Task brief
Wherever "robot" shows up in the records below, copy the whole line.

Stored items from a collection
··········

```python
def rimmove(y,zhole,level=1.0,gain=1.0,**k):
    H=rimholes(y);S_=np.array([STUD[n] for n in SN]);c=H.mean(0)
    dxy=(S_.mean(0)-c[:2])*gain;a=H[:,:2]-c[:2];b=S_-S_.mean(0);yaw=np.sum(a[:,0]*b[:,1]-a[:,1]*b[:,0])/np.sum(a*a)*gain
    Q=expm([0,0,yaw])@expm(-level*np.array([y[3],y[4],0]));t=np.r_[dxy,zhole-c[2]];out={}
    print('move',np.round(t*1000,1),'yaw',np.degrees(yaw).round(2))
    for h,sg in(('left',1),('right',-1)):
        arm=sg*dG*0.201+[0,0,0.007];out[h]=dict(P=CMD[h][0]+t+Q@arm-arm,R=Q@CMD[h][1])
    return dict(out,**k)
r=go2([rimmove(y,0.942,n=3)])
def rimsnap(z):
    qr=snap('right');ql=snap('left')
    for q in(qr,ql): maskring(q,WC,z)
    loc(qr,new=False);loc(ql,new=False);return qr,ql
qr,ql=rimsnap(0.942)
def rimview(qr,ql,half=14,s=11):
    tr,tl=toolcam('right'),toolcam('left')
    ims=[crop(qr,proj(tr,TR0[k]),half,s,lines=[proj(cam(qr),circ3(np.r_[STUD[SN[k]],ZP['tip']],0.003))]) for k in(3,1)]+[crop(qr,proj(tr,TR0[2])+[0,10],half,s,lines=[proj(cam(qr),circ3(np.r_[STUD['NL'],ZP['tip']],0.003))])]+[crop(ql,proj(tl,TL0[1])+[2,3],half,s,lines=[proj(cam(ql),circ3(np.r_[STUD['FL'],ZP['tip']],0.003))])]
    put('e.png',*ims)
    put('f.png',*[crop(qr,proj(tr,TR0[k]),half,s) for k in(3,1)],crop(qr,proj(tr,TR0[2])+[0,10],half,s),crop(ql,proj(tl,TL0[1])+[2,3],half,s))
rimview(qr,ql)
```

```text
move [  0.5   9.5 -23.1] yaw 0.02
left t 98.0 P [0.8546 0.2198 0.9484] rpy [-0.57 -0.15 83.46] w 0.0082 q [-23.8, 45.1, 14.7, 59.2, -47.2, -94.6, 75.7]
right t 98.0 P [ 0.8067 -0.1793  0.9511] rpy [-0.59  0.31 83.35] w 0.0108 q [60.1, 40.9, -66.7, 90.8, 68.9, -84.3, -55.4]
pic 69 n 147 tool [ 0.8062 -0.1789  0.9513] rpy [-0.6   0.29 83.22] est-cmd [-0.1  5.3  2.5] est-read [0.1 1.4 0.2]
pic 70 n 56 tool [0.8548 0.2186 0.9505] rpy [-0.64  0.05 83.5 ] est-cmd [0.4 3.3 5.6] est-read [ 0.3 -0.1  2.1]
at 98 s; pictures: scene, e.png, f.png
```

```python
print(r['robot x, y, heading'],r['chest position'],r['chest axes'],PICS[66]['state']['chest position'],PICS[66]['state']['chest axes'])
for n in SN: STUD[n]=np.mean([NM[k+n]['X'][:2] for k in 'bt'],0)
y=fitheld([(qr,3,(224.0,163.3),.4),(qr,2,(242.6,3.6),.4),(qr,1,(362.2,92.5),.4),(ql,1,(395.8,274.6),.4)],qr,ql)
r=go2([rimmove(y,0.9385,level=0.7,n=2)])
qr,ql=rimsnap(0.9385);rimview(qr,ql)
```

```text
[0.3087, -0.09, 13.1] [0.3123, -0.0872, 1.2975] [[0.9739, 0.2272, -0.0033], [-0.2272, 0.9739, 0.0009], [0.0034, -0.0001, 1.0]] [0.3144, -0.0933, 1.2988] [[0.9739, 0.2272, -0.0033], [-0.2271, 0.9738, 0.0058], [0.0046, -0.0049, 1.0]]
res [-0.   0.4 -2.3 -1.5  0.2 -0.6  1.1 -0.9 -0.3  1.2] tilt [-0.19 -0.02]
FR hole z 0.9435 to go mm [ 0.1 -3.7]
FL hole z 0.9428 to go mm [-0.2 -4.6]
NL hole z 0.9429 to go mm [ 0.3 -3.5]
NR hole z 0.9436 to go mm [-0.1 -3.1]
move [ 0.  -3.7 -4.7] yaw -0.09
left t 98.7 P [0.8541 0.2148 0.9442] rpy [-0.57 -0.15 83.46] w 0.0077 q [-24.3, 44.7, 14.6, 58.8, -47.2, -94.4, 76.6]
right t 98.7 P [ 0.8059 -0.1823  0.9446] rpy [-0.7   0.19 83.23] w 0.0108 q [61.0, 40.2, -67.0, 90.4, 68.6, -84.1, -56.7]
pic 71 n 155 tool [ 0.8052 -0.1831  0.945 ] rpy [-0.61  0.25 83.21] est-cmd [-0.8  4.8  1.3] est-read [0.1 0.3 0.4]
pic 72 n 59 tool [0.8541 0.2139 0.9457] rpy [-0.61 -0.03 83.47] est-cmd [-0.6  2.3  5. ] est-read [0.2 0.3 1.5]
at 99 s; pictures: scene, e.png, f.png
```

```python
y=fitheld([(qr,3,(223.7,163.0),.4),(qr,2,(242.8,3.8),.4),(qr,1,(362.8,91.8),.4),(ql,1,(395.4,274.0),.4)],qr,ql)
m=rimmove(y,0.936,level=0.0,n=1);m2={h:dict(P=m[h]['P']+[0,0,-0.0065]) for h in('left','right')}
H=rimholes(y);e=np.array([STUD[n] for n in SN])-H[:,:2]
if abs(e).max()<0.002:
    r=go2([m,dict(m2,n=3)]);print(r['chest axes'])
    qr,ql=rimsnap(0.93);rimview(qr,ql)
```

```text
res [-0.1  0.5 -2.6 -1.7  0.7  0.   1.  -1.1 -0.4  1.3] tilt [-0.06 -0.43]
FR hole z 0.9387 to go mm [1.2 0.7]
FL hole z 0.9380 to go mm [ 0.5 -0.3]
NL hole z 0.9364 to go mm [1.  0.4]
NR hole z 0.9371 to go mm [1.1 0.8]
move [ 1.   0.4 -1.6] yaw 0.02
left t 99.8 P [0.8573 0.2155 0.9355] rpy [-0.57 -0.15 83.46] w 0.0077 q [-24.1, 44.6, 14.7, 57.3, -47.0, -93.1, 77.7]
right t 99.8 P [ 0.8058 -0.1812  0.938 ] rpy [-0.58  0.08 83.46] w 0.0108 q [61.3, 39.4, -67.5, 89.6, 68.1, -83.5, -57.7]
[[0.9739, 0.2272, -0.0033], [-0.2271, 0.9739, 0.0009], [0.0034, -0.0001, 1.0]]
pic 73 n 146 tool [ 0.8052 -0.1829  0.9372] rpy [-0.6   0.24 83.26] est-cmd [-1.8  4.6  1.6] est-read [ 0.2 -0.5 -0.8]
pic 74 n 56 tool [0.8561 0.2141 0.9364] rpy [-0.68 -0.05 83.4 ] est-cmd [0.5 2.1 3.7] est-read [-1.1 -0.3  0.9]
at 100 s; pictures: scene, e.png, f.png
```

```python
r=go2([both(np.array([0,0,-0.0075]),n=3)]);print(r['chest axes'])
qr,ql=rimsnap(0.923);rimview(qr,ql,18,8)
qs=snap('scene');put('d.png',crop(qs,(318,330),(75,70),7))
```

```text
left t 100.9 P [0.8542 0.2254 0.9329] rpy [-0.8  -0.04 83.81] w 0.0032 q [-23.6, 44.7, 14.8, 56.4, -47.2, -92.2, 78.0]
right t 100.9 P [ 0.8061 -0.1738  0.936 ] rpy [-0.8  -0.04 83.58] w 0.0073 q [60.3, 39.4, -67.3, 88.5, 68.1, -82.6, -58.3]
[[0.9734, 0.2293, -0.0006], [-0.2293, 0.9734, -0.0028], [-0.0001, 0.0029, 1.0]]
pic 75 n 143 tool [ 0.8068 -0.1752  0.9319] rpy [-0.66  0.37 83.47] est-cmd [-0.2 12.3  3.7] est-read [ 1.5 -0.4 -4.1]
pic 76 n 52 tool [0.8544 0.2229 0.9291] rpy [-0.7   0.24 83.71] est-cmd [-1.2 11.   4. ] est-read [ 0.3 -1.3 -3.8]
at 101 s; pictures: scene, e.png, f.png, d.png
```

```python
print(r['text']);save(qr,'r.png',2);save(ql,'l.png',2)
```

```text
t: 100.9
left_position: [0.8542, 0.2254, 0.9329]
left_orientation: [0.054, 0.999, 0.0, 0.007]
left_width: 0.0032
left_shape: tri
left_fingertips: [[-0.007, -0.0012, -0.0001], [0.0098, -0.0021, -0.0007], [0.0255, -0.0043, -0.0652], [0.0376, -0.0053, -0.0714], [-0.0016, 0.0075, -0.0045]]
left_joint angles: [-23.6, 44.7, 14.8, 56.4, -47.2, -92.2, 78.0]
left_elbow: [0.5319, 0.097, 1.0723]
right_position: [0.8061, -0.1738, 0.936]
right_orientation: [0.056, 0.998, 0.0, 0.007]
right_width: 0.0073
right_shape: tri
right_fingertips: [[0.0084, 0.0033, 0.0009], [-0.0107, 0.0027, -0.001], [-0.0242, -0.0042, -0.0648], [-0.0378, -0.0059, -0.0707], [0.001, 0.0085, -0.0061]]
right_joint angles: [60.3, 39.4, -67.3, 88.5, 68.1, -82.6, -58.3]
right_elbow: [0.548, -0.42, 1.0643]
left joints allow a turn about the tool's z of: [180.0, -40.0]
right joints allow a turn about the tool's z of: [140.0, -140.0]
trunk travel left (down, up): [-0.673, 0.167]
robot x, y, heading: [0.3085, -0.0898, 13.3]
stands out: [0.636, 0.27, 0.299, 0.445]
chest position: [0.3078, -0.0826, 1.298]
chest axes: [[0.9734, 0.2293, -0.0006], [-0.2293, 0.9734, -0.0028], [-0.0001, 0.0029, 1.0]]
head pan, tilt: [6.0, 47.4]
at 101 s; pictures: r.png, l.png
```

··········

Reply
print(r['robot x, y, heading'],r['chest position'],r['chest axes'],PICS[66]['state']['chest position'],PICS[66]['state']['chest axes'])
robot x, y, heading: [0.3085, -0.0898, 13.3]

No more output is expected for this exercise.